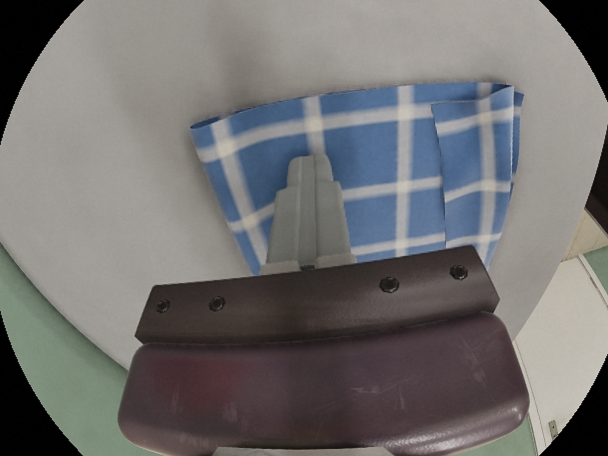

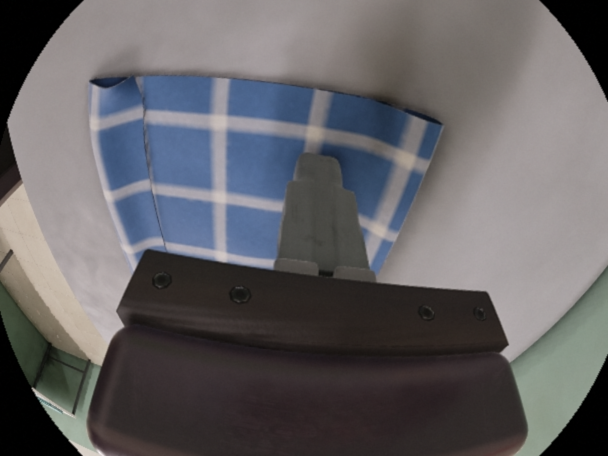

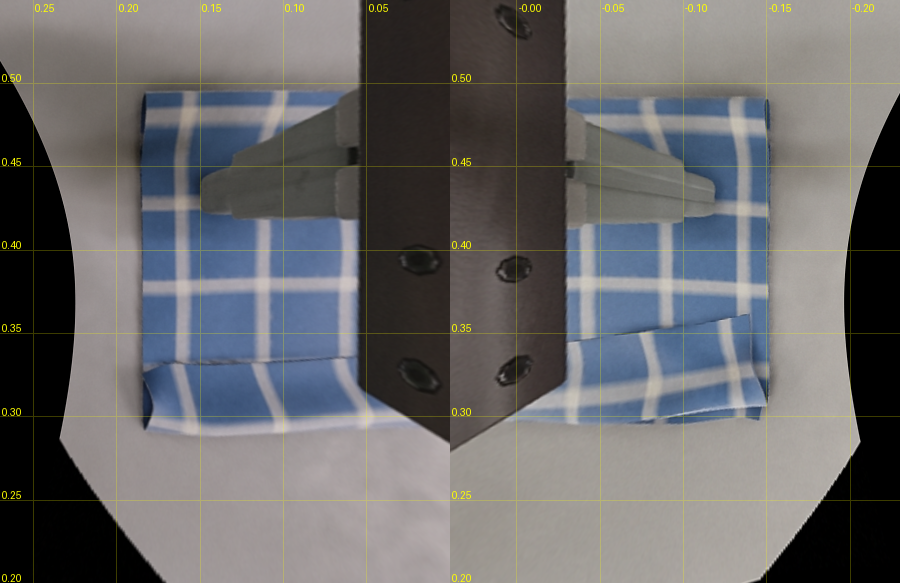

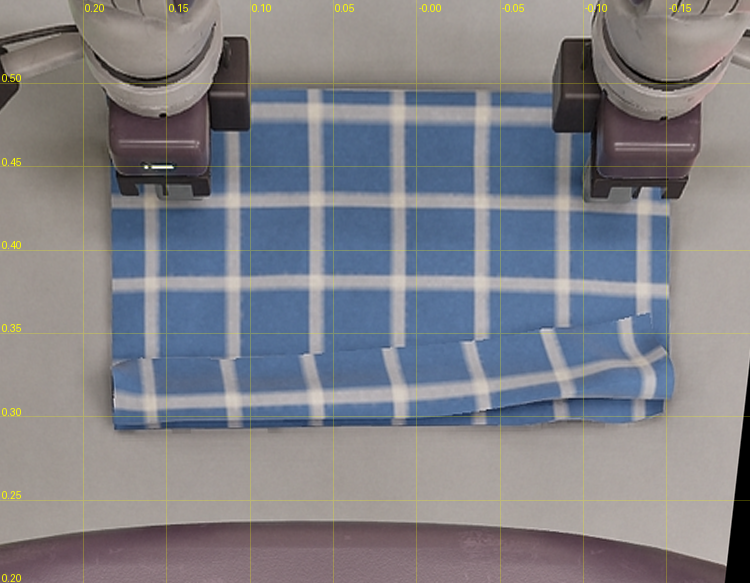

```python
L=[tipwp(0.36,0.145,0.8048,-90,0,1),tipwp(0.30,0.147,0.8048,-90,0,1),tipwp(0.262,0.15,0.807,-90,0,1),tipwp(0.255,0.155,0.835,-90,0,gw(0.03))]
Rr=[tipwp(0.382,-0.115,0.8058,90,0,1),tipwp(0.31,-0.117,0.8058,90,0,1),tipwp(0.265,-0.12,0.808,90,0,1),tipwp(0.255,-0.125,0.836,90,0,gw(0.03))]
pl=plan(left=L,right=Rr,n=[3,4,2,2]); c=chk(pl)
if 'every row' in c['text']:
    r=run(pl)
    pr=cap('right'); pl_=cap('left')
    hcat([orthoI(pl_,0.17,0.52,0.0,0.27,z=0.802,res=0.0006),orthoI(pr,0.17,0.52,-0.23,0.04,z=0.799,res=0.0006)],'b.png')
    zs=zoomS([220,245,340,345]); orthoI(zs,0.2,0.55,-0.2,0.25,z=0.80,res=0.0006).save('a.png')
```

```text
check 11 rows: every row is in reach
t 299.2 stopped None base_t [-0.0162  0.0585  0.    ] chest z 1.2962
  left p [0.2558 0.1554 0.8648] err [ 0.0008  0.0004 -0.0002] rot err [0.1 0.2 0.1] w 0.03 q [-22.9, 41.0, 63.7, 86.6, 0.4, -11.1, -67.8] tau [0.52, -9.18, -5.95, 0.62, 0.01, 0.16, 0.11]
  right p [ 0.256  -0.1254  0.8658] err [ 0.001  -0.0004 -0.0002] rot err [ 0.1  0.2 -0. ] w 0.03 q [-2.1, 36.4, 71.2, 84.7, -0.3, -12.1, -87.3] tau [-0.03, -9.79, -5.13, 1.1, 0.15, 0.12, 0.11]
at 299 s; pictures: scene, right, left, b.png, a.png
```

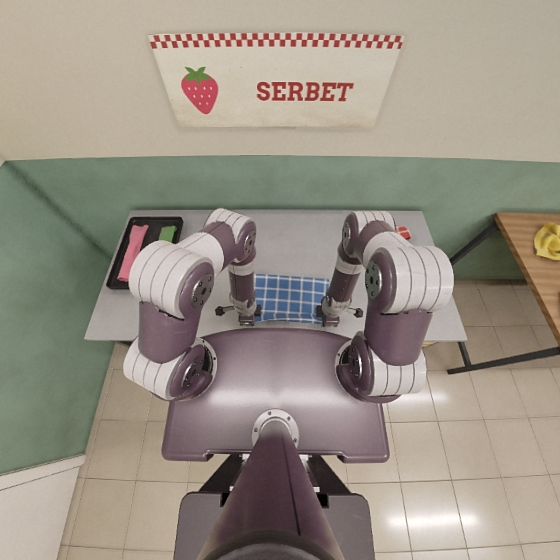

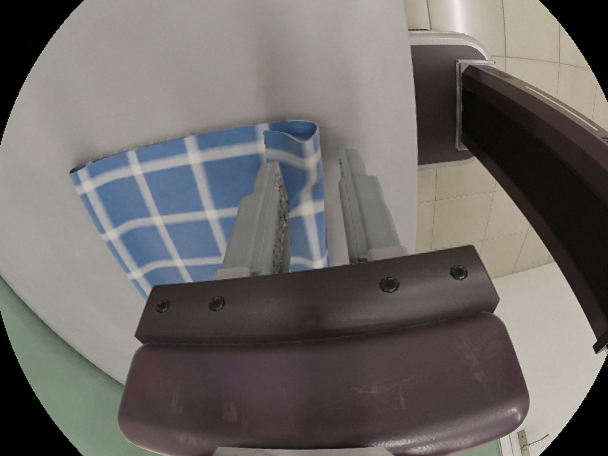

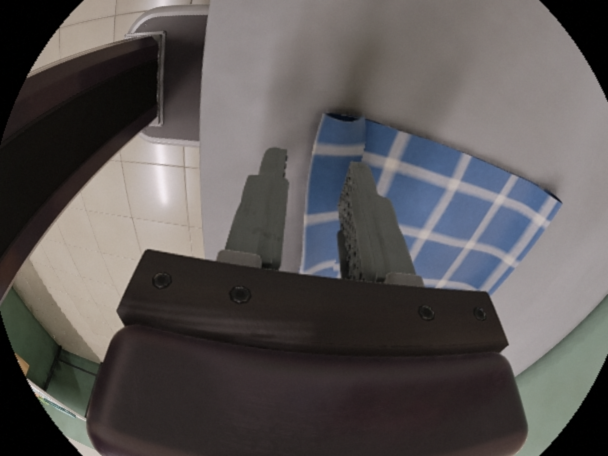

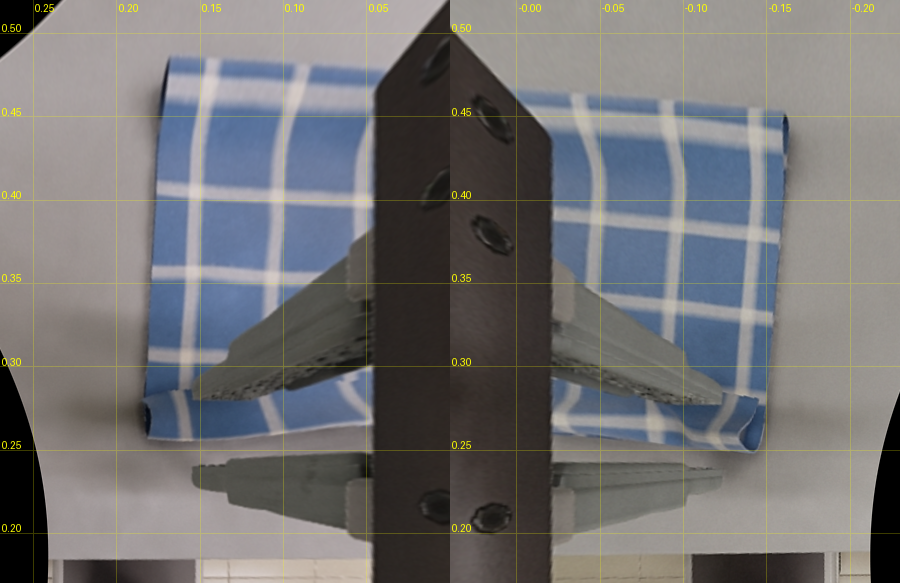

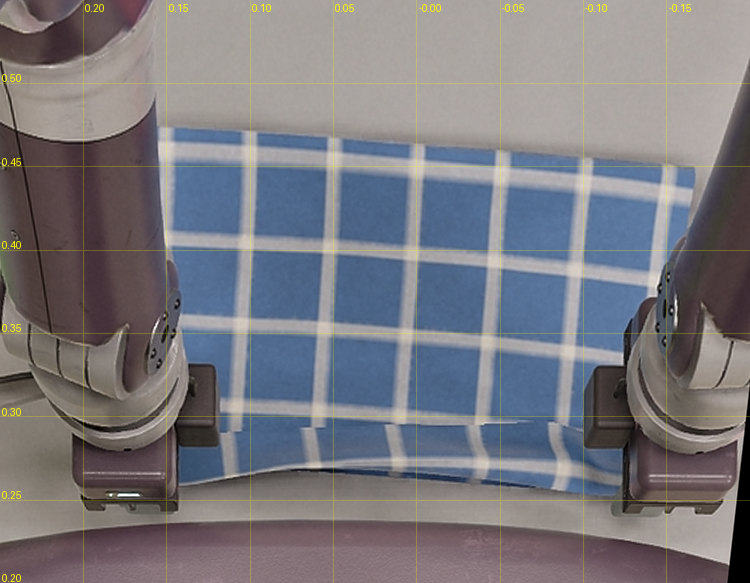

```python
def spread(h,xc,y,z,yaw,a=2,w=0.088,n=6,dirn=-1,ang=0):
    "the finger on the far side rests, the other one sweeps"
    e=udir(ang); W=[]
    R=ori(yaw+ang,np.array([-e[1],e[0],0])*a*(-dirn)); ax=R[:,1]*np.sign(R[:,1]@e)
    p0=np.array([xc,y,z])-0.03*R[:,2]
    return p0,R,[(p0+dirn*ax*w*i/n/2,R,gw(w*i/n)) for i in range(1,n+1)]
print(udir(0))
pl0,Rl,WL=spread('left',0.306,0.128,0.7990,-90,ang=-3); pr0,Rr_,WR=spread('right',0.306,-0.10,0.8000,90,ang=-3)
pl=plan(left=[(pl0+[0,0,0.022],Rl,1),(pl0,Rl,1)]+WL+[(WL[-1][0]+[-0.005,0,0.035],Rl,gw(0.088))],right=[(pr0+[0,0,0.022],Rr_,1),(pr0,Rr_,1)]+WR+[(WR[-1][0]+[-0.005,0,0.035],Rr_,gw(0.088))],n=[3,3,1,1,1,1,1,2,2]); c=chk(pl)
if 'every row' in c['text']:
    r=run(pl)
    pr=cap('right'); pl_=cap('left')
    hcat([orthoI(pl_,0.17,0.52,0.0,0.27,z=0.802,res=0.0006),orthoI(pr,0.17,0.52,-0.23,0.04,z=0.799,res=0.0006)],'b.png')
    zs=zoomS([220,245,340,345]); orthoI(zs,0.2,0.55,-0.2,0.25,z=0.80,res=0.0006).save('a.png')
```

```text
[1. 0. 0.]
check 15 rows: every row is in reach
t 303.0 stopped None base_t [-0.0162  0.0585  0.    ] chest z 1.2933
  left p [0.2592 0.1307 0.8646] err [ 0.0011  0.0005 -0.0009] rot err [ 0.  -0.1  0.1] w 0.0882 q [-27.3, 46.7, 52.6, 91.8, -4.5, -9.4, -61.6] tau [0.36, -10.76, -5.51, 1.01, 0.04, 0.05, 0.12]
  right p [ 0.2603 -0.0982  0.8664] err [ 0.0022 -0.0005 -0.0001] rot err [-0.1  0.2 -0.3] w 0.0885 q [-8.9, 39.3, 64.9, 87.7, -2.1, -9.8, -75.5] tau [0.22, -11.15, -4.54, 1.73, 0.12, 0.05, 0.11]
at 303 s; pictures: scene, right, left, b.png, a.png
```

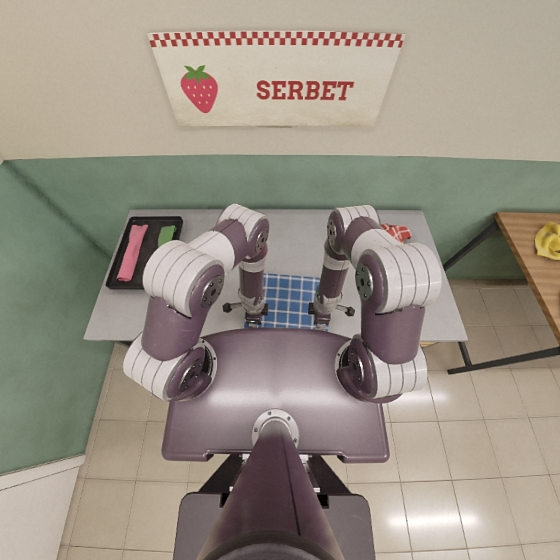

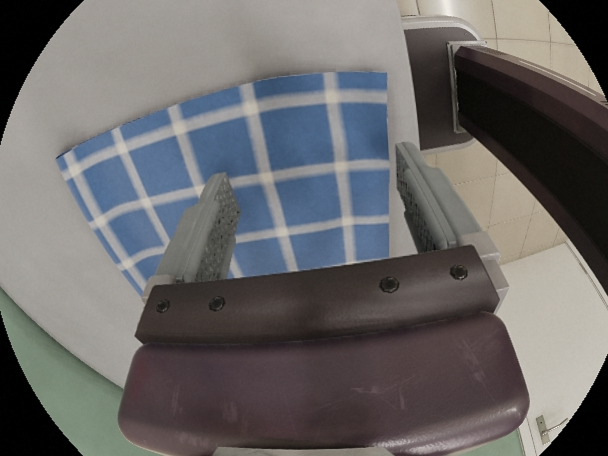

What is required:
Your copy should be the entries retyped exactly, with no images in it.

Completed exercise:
```python
L=[tipwp(0.36,0.145,0.8048,-90,0,1),tipwp(0.30,0.147,0.8048,-90,0,1),tipwp(0.262,0.15,0.807,-90,0,1),tipwp(0.255,0.155,0.835,-90,0,gw(0.03))]
Rr=[tipwp(0.382,-0.115,0.8058,90,0,1),tipwp(0.31,-0.117,0.8058,90,0,1),tipwp(0.265,-0.12,0.808,90,0,1),tipwp(0.255,-0.125,0.836,90,0,gw(0.03))]
pl=plan(left=L,right=Rr,n=[3,4,2,2]); c=chk(pl)
if 'every row' in c['text']:
    r=run(pl)
    pr=cap('right'); pl_=cap('left')
    hcat([orthoI(pl_,0.17,0.52,0.0,0.27,z=0.802,res=0.0006),orthoI(pr,0.17,0.52,-0.23,0.04,z=0.799,res=0.0006)],'b.png')
    zs=zoomS([220,245,340,345]); orthoI(zs,0.2,0.55,-0.2,0.25,z=0.80,res=0.0006).save('a.png')
```

```text
check 11 rows: every row is in reach
t 299.2 stopped None base_t [-0.0162  0.0585  0.    ] chest z 1.2962
  left p [0.2558 0.1554 0.8648] err [ 0.0008  0.0004 -0.0002] rot err [0.1 0.2 0.1] w 0.03 q [-22.9, 41.0, 63.7, 86.6, 0.4, -11.1, -67.8] tau [0.52, -9.18, -5.95, 0.62, 0.01, 0.16, 0.11]
  right p [ 0.256  -0.1254  0.8658] err [ 0.001  -0.0004 -0.0002] rot err [ 0.1  0.2 -0. ] w 0.03 q [-2.1, 36.4, 71.2, 84.7, -0.3, -12.1, -87.3] tau [-0.03, -9.79, -5.13, 1.1, 0.15, 0.12, 0.11]
at 299 s; pictures: scene, right, left, b.png, a.png
```






```python
def spread(h,xc,y,z,yaw,a=2,w=0.088,n=6,dirn=-1,ang=0):
    "the finger on the far side rests, the other one sweeps"
    e=udir(ang); W=[]
    R=ori(yaw+ang,np.array([-e[1],e[0],0])*a*(-dirn)); ax=R[:,1]*np.sign(R[:,1]@e)
    p0=np.array([xc,y,z])-0.03*R[:,2]
    return p0,R,[(p0+dirn*ax*w*i/n/2,R,gw(w*i/n)) for i in range(1,n+1)]
print(udir(0))
pl0,Rl,WL=spread('left',0.306,0.128,0.7990,-90,ang=-3); pr0,Rr_,WR=spread('right',0.306,-0.10,0.8000,90,ang=-3)
pl=plan(left=[(pl0+[0,0,0.022],Rl,1),(pl0,Rl,1)]+WL+[(WL[-1][0]+[-0.005,0,0.035],Rl,gw(0.088))],right=[(pr0+[0,0,0.022],Rr_,1),(pr0,Rr_,1)]+WR+[(WR[-1][0]+[-0.005,0,0.035],Rr_,gw(0.088))],n=[3,3,1,1,1,1,1,2,2]); c=chk(pl)
if 'every row' in c['text']:
    r=run(pl)
    pr=cap('right'); pl_=cap('left')
    hcat([orthoI(pl_,0.17,0.52,0.0,0.27,z=0.802,res=0.0006),orthoI(pr,0.17,0.52,-0.23,0.04,z=0.799,res=0.0006)],'b.png')
    zs=zoomS([220,245,340,345]); orthoI(zs,0.2,0.55,-0.2,0.25,z=0.80,res=0.0006).save('a.png')
```

```text
[1. 0. 0.]
check 15 rows: every row is in reach
t 303.0 stopped None base_t [-0.0162  0.0585  0.    ] chest z 1.2933
  left p [0.2592 0.1307 0.8646] err [ 0.0011  0.0005 -0.0009] rot err [ 0.  -0.1  0.1] w 0.0882 q [-27.3, 46.7, 52.6, 91.8, -4.5, -9.4, -61.6] tau [0.36, -10.76, -5.51, 1.01, 0.04, 0.05, 0.12]
  right p [ 0.2603 -0.0982  0.8664] err [ 0.0022 -0.0005 -0.0001] rot err [-0.1  0.2 -0.3] w 0.0885 q [-8.9, 39.3, 64.9, 87.7, -2.1, -9.8, -75.5] tau [0.22, -11.15, -4.54, 1.73, 0.12, 0.05, 0.11]
at 303 s; pictures: scene, right, left, b.png, a.png
```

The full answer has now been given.